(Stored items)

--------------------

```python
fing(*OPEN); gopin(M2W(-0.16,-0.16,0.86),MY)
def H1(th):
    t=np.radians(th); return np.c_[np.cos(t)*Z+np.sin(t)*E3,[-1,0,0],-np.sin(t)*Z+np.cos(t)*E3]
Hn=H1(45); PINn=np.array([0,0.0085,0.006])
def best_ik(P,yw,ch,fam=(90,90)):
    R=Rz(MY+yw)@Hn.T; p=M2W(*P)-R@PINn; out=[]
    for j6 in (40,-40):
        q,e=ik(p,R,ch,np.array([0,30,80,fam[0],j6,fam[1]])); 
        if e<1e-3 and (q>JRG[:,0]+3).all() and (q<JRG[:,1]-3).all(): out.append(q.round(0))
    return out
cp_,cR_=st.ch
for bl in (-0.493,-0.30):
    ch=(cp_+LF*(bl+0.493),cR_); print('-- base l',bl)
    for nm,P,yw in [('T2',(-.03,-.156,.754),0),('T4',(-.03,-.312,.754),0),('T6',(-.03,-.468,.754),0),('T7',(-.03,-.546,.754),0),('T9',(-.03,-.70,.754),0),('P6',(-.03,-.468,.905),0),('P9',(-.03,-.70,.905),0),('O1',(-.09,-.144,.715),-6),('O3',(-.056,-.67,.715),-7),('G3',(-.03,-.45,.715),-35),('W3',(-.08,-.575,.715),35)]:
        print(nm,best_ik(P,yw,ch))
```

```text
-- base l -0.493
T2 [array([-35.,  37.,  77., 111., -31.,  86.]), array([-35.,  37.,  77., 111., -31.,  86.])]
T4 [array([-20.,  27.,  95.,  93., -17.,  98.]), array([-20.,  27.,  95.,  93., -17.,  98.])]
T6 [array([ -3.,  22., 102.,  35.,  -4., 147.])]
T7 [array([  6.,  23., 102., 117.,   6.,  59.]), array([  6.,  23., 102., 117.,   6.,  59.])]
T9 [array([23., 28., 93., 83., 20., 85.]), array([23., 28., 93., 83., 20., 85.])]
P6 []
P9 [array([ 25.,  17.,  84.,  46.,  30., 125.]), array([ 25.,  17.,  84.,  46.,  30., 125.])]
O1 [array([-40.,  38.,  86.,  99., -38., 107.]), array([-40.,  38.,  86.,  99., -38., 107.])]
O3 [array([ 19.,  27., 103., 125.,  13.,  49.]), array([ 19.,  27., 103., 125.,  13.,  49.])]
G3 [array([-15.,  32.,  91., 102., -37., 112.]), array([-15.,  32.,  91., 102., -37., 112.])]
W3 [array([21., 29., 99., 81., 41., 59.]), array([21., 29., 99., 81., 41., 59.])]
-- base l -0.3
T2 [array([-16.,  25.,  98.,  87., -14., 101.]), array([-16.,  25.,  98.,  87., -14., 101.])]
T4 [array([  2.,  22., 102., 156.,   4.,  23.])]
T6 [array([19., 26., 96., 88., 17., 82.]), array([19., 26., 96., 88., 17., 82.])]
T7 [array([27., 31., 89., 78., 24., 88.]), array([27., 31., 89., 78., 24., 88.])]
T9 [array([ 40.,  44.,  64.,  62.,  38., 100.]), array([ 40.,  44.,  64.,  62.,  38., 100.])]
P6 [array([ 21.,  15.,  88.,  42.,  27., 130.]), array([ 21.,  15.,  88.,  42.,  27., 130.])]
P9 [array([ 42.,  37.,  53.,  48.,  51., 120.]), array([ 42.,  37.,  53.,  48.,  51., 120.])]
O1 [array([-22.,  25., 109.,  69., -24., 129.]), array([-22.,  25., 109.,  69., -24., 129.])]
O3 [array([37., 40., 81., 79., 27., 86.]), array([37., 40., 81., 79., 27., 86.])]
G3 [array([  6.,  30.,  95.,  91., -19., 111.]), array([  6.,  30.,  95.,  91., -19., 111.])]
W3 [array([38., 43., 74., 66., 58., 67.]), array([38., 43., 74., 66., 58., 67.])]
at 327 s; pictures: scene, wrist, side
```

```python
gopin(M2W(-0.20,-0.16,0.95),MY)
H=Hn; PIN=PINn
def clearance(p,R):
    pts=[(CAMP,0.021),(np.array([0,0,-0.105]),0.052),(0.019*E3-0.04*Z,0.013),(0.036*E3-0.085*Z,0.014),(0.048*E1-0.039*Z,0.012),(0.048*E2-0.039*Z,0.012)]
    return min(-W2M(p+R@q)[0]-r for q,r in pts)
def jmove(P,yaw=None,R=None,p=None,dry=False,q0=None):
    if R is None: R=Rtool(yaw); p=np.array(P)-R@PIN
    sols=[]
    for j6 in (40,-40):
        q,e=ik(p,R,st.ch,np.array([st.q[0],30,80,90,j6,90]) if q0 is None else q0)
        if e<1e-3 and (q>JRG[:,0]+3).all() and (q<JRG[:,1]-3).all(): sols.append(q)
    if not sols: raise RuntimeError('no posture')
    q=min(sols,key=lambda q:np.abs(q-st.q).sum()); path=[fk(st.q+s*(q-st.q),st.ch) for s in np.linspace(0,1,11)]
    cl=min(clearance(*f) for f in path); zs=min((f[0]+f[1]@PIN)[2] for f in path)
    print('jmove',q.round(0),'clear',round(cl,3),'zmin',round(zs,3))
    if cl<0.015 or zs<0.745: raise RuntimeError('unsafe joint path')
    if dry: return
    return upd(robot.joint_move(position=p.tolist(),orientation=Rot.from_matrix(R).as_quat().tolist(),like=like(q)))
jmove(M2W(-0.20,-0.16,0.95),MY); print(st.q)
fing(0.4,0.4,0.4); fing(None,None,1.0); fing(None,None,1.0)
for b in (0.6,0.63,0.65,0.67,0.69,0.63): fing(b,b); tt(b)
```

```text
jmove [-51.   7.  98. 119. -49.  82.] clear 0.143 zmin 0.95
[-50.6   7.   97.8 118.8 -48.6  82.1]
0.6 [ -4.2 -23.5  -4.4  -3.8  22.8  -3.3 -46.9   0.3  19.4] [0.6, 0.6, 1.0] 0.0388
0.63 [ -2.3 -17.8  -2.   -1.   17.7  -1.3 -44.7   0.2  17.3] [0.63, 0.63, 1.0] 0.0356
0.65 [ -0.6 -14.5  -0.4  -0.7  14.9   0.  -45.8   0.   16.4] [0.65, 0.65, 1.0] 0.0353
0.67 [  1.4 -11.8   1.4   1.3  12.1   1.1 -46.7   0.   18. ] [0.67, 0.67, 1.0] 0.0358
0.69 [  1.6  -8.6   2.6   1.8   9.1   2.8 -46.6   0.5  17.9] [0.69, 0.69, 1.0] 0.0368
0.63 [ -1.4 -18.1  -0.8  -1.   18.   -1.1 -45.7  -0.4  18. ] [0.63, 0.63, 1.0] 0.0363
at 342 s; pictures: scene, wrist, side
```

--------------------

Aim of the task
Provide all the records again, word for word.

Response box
```python
fing(*OPEN); gopin(M2W(-0.16,-0.16,0.86),MY)
def H1(th):
    t=np.radians(th); return np.c_[np.cos(t)*Z+np.sin(t)*E3,[-1,0,0],-np.sin(t)*Z+np.cos(t)*E3]
Hn=H1(45); PINn=np.array([0,0.0085,0.006])
def best_ik(P,yw,ch,fam=(90,90)):
    R=Rz(MY+yw)@Hn.T; p=M2W(*P)-R@PINn; out=[]
    for j6 in (40,-40):
        q,e=ik(p,R,ch,np.array([0,30,80,fam[0],j6,fam[1]])); 
        if e<1e-3 and (q>JRG[:,0]+3).all() and (q<JRG[:,1]-3).all(): out.append(q.round(0))
    return out
cp_,cR_=st.ch
for bl in (-0.493,-0.30):
    ch=(cp_+LF*(bl+0.493),cR_); print('-- base l',bl)
    for nm,P,yw in [('T2',(-.03,-.156,.754),0),('T4',(-.03,-.312,.754),0),('T6',(-.03,-.468,.754),0),('T7',(-.03,-.546,.754),0),('T9',(-.03,-.70,.754),0),('P6',(-.03,-.468,.905),0),('P9',(-.03,-.70,.905),0),('O1',(-.09,-.144,.715),-6),('O3',(-.056,-.67,.715),-7),('G3',(-.03,-.45,.715),-35),('W3',(-.08,-.575,.715),35)]:
        print(nm,best_ik(P,yw,ch))
```

```text
-- base l -0.493
T2 [array([-35.,  37.,  77., 111., -31.,  86.]), array([-35.,  37.,  77., 111., -31.,  86.])]
T4 [array([-20.,  27.,  95.,  93., -17.,  98.]), array([-20.,  27.,  95.,  93., -17.,  98.])]
T6 [array([ -3.,  22., 102.,  35.,  -4., 147.])]
T7 [array([  6.,  23., 102., 117.,   6.,  59.]), array([  6.,  23., 102., 117.,   6.,  59.])]
T9 [array([23., 28., 93., 83., 20., 85.]), array([23., 28., 93., 83., 20., 85.])]
P6 []
P9 [array([ 25.,  17.,  84.,  46.,  30., 125.]), array([ 25.,  17.,  84.,  46.,  30., 125.])]
O1 [array([-40.,  38.,  86.,  99., -38., 107.]), array([-40.,  38.,  86.,  99., -38., 107.])]
O3 [array([ 19.,  27., 103., 125.,  13.,  49.]), array([ 19.,  27., 103., 125.,  13.,  49.])]
G3 [array([-15.,  32.,  91., 102., -37., 112.]), array([-15.,  32.,  91., 102., -37., 112.])]
W3 [array([21., 29., 99., 81., 41., 59.]), array([21., 29., 99., 81., 41., 59.])]
-- base l -0.3
T2 [array([-16.,  25.,  98.,  87., -14., 101.]), array([-16.,  25.,  98.,  87., -14., 101.])]
T4 [array([  2.,  22., 102., 156.,   4.,  23.])]
T6 [array([19., 26., 96., 88., 17., 82.]), array([19., 26., 96., 88., 17., 82.])]
T7 [array([27., 31., 89., 78., 24., 88.]), array([27., 31., 89., 78., 24., 88.])]
T9 [array([ 40.,  44.,  64.,  62.,  38., 100.]), array([ 40.,  44.,  64.,  62.,  38., 100.])]
P6 [array([ 21.,  15.,  88.,  42.,  27., 130.]), array([ 21.,  15.,  88.,  42.,  27., 130.])]
P9 [array([ 42.,  37.,  53.,  48.,  51., 120.]), array([ 42.,  37.,  53.,  48.,  51., 120.])]
O1 [array([-22.,  25., 109.,  69., -24., 129.]), array([-22.,  25., 109.,  69., -24., 129.])]
O3 [array([37., 40., 81., 79., 27., 86.]), array([37., 40., 81., 79., 27., 86.])]
G3 [array([  6.,  30.,  95.,  91., -19., 111.]), array([  6.,  30.,  95.,  91., -19., 111.])]
W3 [array([38., 43., 74., 66., 58., 67.]), array([38., 43., 74., 66., 58., 67.])]
at 327 s; pictures: scene, wrist, side
```

```python
gopin(M2W(-0.20,-0.16,0.95),MY)
H=Hn; PIN=PINn
def clearance(p,R):
    pts=[(CAMP,0.021),(np.array([0,0,-0.105]),0.052),(0.019*E3-0.04*Z,0.013),(0.036*E3-0.085*Z,0.014),(0.048*E1-0.039*Z,0.012),(0.048*E2-0.039*Z,0.012)]
    return min(-W2M(p+R@q)[0]-r for q,r in pts)
def jmove(P,yaw=None,R=None,p=None,dry=False,q0=None):
    if R is None: R=Rtool(yaw); p=np.array(P)-R@PIN
    sols=[]
    for j6 in (40,-40):
        q,e=ik(p,R,st.ch,np.array([st.q[0],30,80,90,j6,90]) if q0 is None else q0)
        if e<1e-3 and (q>JRG[:,0]+3).all() and (q<JRG[:,1]-3).all(): sols.append(q)
    if not sols: raise RuntimeError('no posture')
    q=min(sols,key=lambda q:np.abs(q-st.q).sum()); path=[fk(st.q+s*(q-st.q),st.ch) for s in np.linspace(0,1,11)]
    cl=min(clearance(*f) for f in path); zs=min((f[0]+f[1]@PIN)[2] for f in path)
    print('jmove',q.round(0),'clear',round(cl,3),'zmin',round(zs,3))
    if cl<0.015 or zs<0.745: raise RuntimeError('unsafe joint path')
    if dry: return
    return upd(robot.joint_move(position=p.tolist(),orientation=Rot.from_matrix(R).as_quat().tolist(),like=like(q)))
jmove(M2W(-0.20,-0.16,0.95),MY); print(st.q)
fing(0.4,0.4,0.4); fing(None,None,1.0); fing(None,None,1.0)
for b in (0.6,0.63,0.65,0.67,0.69,0.63): fing(b,b); tt(b)
```

```text
jmove [-51.   7.  98. 119. -49.  82.] clear 0.143 zmin 0.95
[-50.6   7.   97.8 118.8 -48.6  82.1]
0.6 [ -4.2 -23.5  -4.4  -3.8  22.8  -3.3 -46.9   0.3  19.4] [0.6, 0.6, 1.0] 0.0388
0.63 [ -2.3 -17.8  -2.   -1.   17.7  -1.3 -44.7   0.2  17.3] [0.63, 0.63, 1.0] 0.0356
0.65 [ -0.6 -14.5  -0.4  -0.7  14.9   0.  -45.8   0.   16.4] [0.65, 0.65, 1.0] 0.0353
0.67 [  1.4 -11.8   1.4   1.3  12.1   1.1 -46.7   0.   18. ] [0.67, 0.67, 1.0] 0.0358
0.69 [  1.6  -8.6   2.6   1.8   9.1   2.8 -46.6   0.5  17.9] [0.69, 0.69, 1.0] 0.0368
0.63 [ -1.4 -18.1  -0.8  -1.   18.   -1.1 -45.7  -0.4  18. ] [0.63, 0.63, 1.0] 0.0363
at 342 s; pictures: scene, wrist, side
```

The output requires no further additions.